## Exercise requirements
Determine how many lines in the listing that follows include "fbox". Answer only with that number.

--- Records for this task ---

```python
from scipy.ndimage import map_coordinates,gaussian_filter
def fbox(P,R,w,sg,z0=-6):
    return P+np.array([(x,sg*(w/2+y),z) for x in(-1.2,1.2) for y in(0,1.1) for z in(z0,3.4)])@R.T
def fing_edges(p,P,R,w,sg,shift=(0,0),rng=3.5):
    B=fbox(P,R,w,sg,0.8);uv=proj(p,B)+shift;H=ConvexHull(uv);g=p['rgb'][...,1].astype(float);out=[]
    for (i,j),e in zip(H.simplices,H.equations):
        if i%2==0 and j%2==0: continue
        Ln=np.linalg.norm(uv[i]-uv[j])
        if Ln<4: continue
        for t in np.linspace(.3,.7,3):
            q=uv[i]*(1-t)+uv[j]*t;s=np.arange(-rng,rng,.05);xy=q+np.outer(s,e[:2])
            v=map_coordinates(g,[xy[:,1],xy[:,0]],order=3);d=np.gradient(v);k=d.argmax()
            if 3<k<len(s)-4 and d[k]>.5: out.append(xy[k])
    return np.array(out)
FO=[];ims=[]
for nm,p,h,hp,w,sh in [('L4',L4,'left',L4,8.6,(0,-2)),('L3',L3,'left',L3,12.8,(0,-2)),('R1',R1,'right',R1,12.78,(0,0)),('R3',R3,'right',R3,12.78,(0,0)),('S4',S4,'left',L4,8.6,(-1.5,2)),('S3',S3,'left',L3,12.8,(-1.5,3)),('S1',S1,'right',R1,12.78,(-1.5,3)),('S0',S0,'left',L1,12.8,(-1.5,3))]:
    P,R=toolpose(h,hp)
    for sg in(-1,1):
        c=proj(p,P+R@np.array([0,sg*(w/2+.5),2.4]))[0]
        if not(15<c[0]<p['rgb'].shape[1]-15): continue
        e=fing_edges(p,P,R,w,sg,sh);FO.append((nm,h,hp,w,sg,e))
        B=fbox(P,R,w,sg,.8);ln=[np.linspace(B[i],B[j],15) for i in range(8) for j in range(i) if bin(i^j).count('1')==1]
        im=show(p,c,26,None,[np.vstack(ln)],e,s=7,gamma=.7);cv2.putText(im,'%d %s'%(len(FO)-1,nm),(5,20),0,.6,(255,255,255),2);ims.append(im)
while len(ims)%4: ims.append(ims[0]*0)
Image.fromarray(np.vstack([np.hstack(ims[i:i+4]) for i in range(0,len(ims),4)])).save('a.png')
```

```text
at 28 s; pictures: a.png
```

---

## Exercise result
3